The first thing I saw there was a red-and-white enamel notice over the stairs to the next level. CAUTION, it said, HIGH

LEVELS OF RADIATION BEYOND THIS POINT.

“Oh, fun!” I said, and I was glad I didn’t have to go up there. The notices pointing each way along Level Fourteen said a whole list of factories, and the one pointing to the right added at the bottom, PUBLIC WORKS OFFICE, OPEN SUNRISE–SUNSET. “Right,” I said, and went that way. I could smell food along there, too.

The arcade there was much lower and narrower, and it was held up by big square pillars that I could see were just meant to support radioactive Level Fifteen and the rest and nothing to do with being pretty. The floor was black and sort of tarry. But the first thing I came to was a whole row of little caffs, crammed in together under the pillars, and those were all I could attend to by then. It was hours since those scarmbled eggs. I went along the row, looking.

That policeman had lied to me. Some of the caffs had menus in the windows saying FRESH SCOPPINS, 3 TOKES or 5 BINDALS, 4 TOKES and several had stacks of colored stickers showing you which factory they took tokens from, but only one had a notice saying PW TOKES TAKEN HERE. So I had to go into that one.
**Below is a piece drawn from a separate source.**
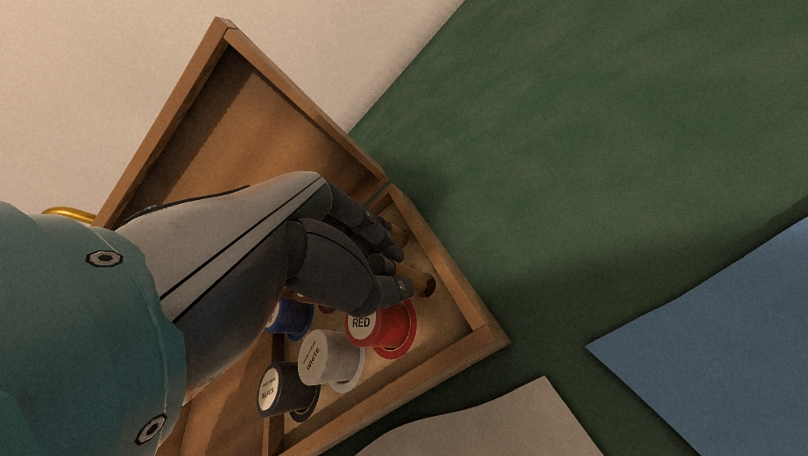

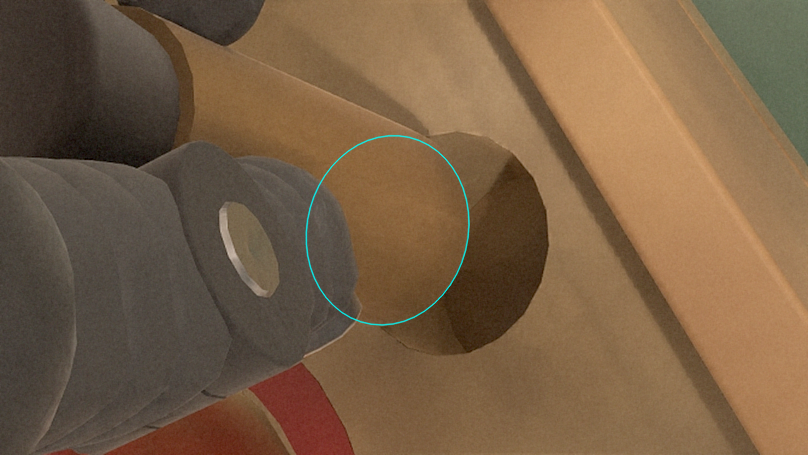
It was a really depressing greasy spoon, one of those places where the windows are running with sweat from the cooking and lighted with raw greenish strips that don’t give any light. People were queueing for food at a glassed-in counter at the far end, where a dreary, fat woman in an apron was slapping food on plates and calling out things like “You need another toke for bindals,” and “Peslow’s run out now.” When they’d got their plates, the people sat wearily down at worn plastic tables to eat it. The only thing that seemed to be free was the drink people kept fetching from a spigot in the wall. It looked yellowish and a little fizzy.